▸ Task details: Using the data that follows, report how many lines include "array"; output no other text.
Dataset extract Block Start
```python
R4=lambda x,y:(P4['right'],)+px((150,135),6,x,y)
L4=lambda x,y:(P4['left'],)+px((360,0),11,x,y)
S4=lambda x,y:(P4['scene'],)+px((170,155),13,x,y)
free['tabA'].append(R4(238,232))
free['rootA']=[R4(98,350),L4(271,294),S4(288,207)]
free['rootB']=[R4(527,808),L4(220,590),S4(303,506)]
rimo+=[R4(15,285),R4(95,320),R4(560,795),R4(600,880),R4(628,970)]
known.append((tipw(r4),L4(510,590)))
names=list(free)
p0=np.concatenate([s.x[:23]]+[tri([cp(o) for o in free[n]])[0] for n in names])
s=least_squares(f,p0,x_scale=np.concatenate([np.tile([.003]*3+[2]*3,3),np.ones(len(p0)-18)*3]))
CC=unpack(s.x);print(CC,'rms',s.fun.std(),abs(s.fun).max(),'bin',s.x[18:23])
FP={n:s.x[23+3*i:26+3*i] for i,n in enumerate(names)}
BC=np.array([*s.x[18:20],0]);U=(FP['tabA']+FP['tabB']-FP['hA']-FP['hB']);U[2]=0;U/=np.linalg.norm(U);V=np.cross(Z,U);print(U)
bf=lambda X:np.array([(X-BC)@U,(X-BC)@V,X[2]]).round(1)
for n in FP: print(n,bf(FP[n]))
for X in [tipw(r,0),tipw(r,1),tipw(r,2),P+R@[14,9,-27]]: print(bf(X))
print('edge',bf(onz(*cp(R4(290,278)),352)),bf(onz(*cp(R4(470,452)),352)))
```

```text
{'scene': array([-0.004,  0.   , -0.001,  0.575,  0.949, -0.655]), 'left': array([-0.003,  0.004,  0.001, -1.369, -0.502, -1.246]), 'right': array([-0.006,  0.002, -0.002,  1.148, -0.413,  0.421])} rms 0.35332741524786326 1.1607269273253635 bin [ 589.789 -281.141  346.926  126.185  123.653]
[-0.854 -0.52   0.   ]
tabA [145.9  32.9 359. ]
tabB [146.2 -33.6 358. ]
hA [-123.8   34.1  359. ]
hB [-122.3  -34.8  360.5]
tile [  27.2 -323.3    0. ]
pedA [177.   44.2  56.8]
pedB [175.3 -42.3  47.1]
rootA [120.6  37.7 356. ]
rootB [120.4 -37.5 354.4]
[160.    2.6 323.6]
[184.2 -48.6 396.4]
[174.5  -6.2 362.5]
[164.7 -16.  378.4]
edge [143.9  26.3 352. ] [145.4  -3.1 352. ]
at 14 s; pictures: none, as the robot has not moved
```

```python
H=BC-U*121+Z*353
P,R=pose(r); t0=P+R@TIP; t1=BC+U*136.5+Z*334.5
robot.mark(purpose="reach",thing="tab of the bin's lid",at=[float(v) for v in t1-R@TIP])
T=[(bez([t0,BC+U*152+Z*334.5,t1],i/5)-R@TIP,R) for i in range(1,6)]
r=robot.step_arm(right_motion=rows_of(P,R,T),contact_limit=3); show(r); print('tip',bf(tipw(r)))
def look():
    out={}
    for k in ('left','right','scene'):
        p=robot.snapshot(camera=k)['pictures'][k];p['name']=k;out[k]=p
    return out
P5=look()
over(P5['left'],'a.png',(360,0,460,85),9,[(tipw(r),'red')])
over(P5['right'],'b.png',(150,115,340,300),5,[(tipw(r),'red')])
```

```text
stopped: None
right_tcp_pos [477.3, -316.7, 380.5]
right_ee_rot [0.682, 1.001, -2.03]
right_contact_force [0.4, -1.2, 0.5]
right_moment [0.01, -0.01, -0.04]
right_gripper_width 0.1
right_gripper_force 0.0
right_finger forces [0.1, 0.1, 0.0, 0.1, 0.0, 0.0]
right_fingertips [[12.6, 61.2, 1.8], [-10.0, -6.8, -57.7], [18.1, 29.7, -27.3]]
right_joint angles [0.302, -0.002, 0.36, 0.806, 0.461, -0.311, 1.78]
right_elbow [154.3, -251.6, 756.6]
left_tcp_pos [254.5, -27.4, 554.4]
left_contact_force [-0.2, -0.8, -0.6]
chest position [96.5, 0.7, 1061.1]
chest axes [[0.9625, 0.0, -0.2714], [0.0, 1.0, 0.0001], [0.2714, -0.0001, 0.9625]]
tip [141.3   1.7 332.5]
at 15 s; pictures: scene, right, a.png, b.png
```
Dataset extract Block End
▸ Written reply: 3